Yesterday, Michael Baroody withdrew his nomination as head of the Consumer Product Safety Commission (CPSC). Baroody, executive vice president and a chief lobbyist for the National Association of Manufacturers (NAM), was the latest in a parade of Bush cronies nominated to oversee their former industries.
Baroody withdrew just before what would likely have been a tumultuous hearing this morning on his nomination, amid mounting opposition from Senate Democrats who were rightly concerned that Baroody’s appointment presented a clear conflict-of-interest. Sens. Bill Nelson of Florida, and, Dick Durbin and Barack Obama of Illinois had all spoken out against Baroody’s appointment.
Also adding substantially to concerns about where his loyalties lay, the New York Times revealed last week that Baroody would have received a $150,000 windfall severance package from NAM following his appointment.

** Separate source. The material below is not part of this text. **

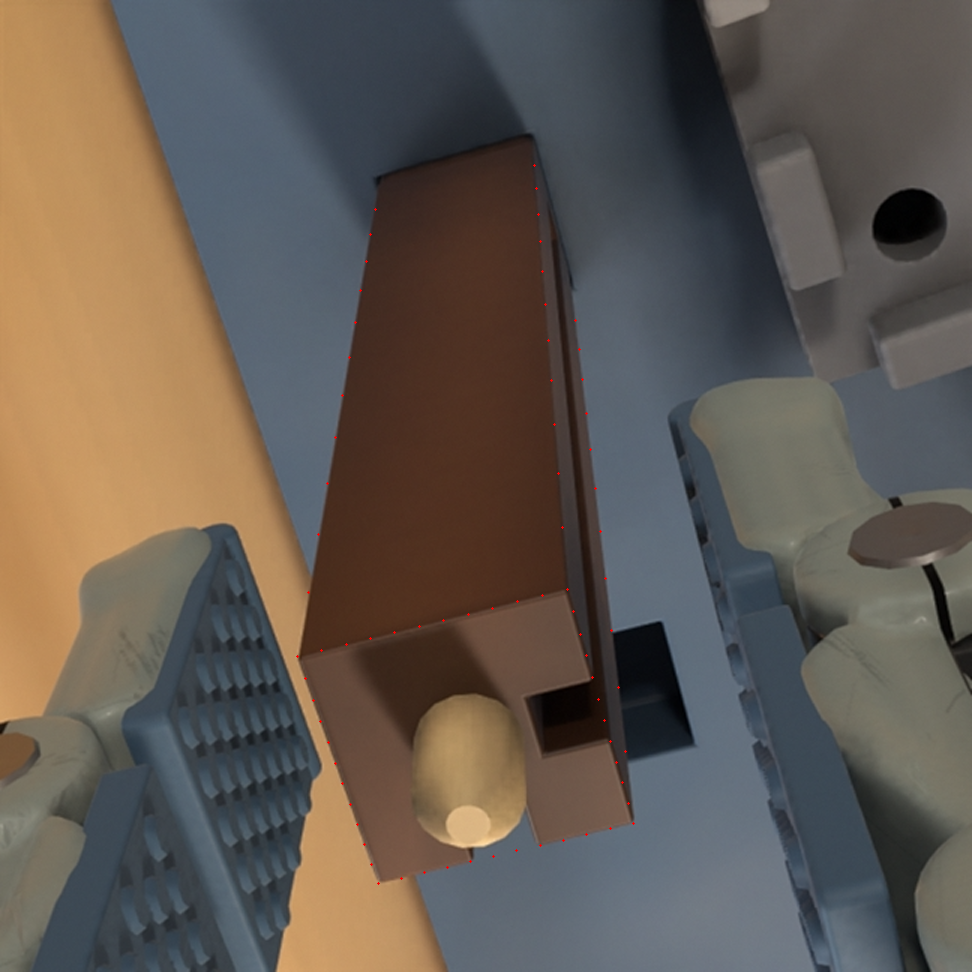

Baroody was a stunningly inappropriate choice. His career included stints as a partisan political operative, pushing to elect pro-business and anti-consumer candidates. He has spoken out against numerous safety and health regulations, including ergonomics rules to prevent worker injuries, efforts by the Environmental Protection Agency to curb pollutants and regulations to mandate fire-safe cigarettes and prevent the 700 to 900 deaths that occur each year from home fires started by cigarettes and other smoking products.
Many of the companies overseen by the CPSC are NAM members or affiliates. In fact, as Public Citizen has shown, these industry groups accounted for more than half of the penalties the agency assessed in the past ten years for violating its most important rule, a requirement that companies inform the agency when they discover dangerous defects in their products. NAM successfully pushed last year to weaken that rule. Given Baroody’s strong ties to the industries he would have had to regulate and his past positions, he would have faced unavoidable conflicts.
As with other appointments made by this Administration, choosing Baroody was clearly an attempt to undercut regulations that protect consumers in favor of fatter corporate profit margins. Thankfully for consumers, in this case it was an attempt that failed.